Pandemi telah membuat manusia menjadi seperti binatang. Ia dipaksa untuk tinggal di rumah-rumah, persis seperti binatang di dalam kebun binatang atau ikan di dalam akuarium. “Kita jadi tahu bagaimana perasaan binatang-binatang itu. Disuruh tinggal dalam kandang, dikasih makan, disuruh tidur, disuruh makan lagi.”
Pandemi juga telah membuat cara bekerja berubah. Ada beberapa riset di AS –Stanford, Massachussets, dan entah mana lagi—lebih dari separuh pegawai yang tadinya bekerja di kantor, memindahkan meja kerjanya di rumah. Di kasur, di meja dapur, di kebun belakang, atau di ruang-ruang apartemen sewa atau milik. Yang menarik, PDB AS selama pandemi sampai dengan Mei 2020, sekitar dua per tiganya dikontribusi dari orang-orang yang bekerja dari rumah.
Pandemi memang telah membisukan –MUTING- angka-angka dan proyeksi ekonomi normal. Tapi Zoom, Webex, Meet, telah membalikkan ekonomi yang sedang dipaksa MUTE menjadi UNMUTE. Dari bisu, jadi bersuara.
Orang bisa tetap produktif, dengan segala adaptasi dan toleransinya. Adaptasi terhadap penggunaan teknologi baru, dan toleransi terhadap kualitas-kualitas meeting yang kadang terganggu karena koneksi internet yang buruk.
Platform digital juga telah menyelamatkan toko-toko dan usaha kecil-kecilan yang berjualan barang dan jasa apa saja. Tentu saja, tidak semuanya selamat. Banyak juga yang gulung tikar. Survei BPS pada bulan Agustus menunjukkan, ada tiga sektor industri yang segera memberhentikan pekerja mereka segera setelah ekonomi nyungsep karena pandemi.
Ketiganya adalah industri pengolahan, konstruksi, dan akomodasi/transportasi dan mamin (makanan-minuman). Jumlah industri sektor pengolahan, kata BPS, yang segera memberhentikan pegawai adalah 18,69 persen dari total responden yang disurvei sebanyak 34.559 pelaku usaha. Yang bergerak di sektor pengolahan jumlahnya adalah 5.522.
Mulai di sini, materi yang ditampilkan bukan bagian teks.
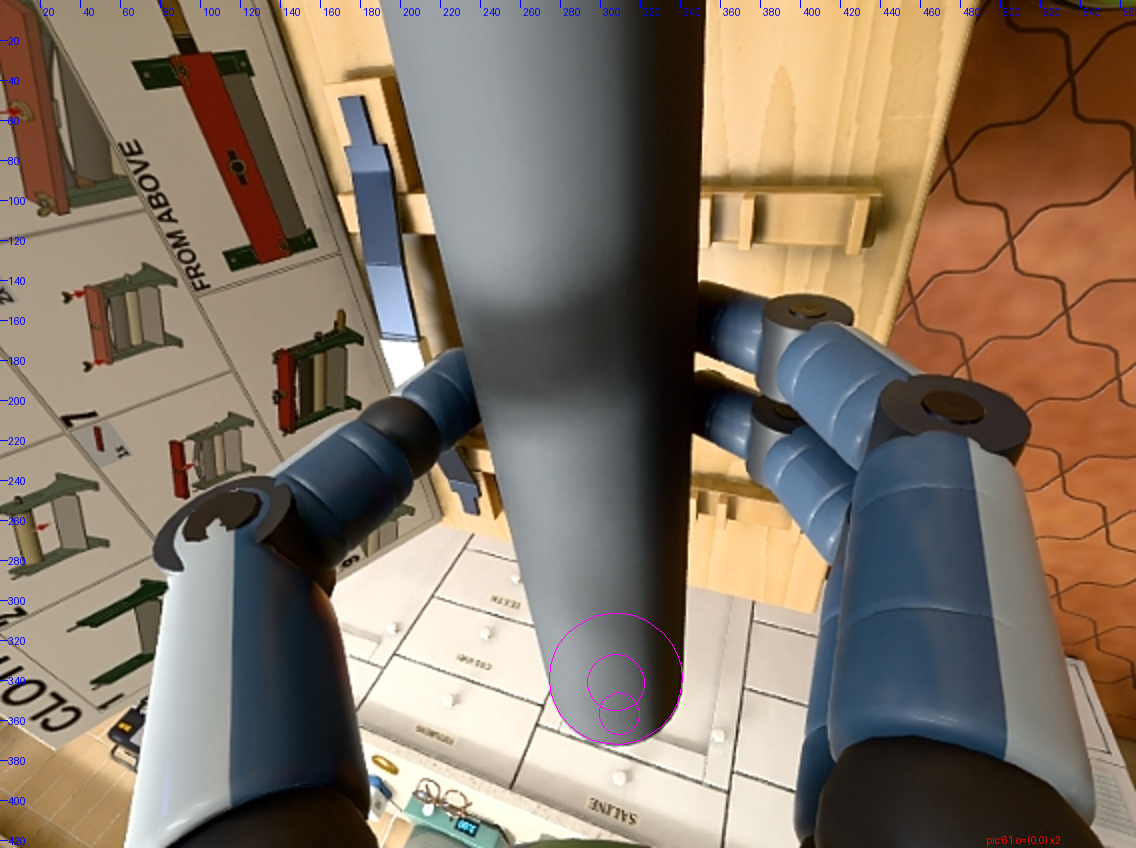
Dari seluruh responden yang disurvei BPS, sebanyak 14,04 persen merumahkan pegawainya tanpa dibayar. Artinya, 14 dari 100 perusahaan atau bidang usaha yang disurvei, tidak mampu membayar gaji pegawai selama mereka dirumahkan.
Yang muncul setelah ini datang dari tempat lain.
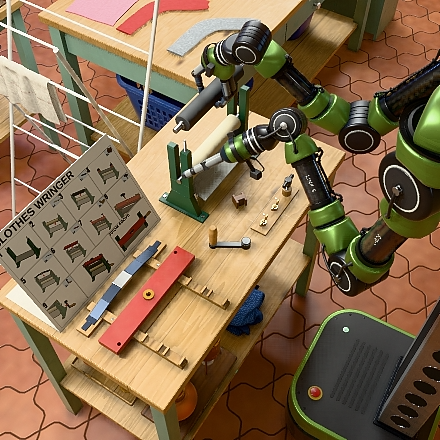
Maka, sinyal dan rencana vaksinasi adalah kunci. Pada kacamata BPS, 14 persen atau 14 perusahaan yang sudah tidak mampu membayar gaji pegawai adalah sekadar catatan angka-angka. Statistik belaka. Tapi coba bayangkan seandainya kita adalah salah satu pegawai atau pemilik usaha dari yang 14 itu. Betapa peningnya memikirkan kebutuhan sehari-hari, atau menyelamatkan usaha yang terhajar oleh pandemi.
Oleh karena itu, saya melihat mereka yang menentang vaksinasi atau melawan rencana vaksinasi, sepertinya menentang karena problem eksistensi. Tentu ada alasan-alasan yang dianggap kuat dan mendasar, tetapi melakukan vaksinasi jauh lebih punya alasan kuat seberapapun masih compang-campingnya efektivitas (eficacy) dan ruwet di dalam pelaksanaannya nanti.
Sedari awal, kita sudah sadar bahwa masalah pokok dari pandemi ini adalah kesehatan dan ekonomi dalam sekeping mata uang. Kita tak mungkin memisahkannya.
Dan karena vaksinasi sudah akan dijalankan oleh Pemerintah, saya memilih untuk bersedia divaksin. Karena saya nggak mau jadi buaya atau kancil di kebun binatang, yang selalu dikasih makan minum, tapi tidak bisa ngopi-ngopi cantik atau sekadar ketemu mantan dan gebetan.